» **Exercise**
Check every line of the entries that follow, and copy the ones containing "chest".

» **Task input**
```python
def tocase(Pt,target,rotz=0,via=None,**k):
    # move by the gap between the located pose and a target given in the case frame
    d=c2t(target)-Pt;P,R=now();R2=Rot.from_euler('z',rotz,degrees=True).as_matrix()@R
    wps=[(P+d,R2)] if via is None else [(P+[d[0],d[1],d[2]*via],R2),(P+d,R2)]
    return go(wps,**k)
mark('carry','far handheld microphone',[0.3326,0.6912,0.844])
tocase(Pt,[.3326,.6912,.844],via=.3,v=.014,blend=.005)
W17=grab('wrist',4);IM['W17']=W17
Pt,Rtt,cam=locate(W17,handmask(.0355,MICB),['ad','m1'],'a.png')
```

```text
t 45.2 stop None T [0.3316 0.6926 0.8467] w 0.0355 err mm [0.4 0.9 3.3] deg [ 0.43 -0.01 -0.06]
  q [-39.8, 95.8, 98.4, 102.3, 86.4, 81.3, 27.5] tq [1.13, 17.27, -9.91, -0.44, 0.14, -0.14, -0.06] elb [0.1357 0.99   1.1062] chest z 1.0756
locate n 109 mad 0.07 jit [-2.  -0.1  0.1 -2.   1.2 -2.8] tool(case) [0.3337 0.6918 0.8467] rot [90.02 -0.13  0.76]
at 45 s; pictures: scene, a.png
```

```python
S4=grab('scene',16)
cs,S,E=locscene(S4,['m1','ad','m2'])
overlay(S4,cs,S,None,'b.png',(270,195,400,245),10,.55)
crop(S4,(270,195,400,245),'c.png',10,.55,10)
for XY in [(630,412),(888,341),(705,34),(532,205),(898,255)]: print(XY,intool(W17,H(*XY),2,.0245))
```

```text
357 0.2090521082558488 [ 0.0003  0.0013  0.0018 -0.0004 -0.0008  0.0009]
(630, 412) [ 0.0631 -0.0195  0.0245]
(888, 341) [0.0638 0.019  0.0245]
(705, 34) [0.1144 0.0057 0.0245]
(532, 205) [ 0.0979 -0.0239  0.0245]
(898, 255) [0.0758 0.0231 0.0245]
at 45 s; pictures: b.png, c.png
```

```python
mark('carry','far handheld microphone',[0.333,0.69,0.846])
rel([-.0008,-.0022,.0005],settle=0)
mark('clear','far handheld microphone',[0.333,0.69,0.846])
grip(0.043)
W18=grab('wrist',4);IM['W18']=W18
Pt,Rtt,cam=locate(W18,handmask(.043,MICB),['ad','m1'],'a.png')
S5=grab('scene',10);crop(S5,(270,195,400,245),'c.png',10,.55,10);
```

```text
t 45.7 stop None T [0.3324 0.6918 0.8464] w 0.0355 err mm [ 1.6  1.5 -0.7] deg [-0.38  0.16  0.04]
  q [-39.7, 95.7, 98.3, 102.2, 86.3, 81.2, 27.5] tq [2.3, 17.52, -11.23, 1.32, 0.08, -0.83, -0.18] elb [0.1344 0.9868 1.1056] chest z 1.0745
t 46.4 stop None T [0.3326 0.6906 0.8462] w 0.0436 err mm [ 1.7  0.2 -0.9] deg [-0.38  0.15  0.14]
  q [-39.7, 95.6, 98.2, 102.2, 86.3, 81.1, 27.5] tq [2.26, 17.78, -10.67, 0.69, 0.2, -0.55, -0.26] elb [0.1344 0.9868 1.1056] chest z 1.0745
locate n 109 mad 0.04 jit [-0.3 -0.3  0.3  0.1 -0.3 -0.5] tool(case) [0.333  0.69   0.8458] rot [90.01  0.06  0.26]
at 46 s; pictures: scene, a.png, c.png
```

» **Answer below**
  q [-39.8, 95.8, 98.4, 102.3, 86.4, 81.3, 27.5] tq [1.13, 17.27, -9.91, -0.44, 0.14, -0.14, -0.06] elb [0.1357 0.99   1.1062] chest z 1.0756
  q [-39.7, 95.7, 98.3, 102.2, 86.3, 81.2, 27.5] tq [2.3, 17.52, -11.23, 1.32, 0.08, -0.83, -0.18] elb [0.1344 0.9868 1.1056] chest z 1.0745
  q [-39.7, 95.6, 98.2, 102.2, 86.3, 81.1, 27.5] tq [2.26, 17.78, -10.67, 0.69, 0.2, -0.55, -0.26] elb [0.1344 0.9868 1.1056] chest z 1.0745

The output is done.